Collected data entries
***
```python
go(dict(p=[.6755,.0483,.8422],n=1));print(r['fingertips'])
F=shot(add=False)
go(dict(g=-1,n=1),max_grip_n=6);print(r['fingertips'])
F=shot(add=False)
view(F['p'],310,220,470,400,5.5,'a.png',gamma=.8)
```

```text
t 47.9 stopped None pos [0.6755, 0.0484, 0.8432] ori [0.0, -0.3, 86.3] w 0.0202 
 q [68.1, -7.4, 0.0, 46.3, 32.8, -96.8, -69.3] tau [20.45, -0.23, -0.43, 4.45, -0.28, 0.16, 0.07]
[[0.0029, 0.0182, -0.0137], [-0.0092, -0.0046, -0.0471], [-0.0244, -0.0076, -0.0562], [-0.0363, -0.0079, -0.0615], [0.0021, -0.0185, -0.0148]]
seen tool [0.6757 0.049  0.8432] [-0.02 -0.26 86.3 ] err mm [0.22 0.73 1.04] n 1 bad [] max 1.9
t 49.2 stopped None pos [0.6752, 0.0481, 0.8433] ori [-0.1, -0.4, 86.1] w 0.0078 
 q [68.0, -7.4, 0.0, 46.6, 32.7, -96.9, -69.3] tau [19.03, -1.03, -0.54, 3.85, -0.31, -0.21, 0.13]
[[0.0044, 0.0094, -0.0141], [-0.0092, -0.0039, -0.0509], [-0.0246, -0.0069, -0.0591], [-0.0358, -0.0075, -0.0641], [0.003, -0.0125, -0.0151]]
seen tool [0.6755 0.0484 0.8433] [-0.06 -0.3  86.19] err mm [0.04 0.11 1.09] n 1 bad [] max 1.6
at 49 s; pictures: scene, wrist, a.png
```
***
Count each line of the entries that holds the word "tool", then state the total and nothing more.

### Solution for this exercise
2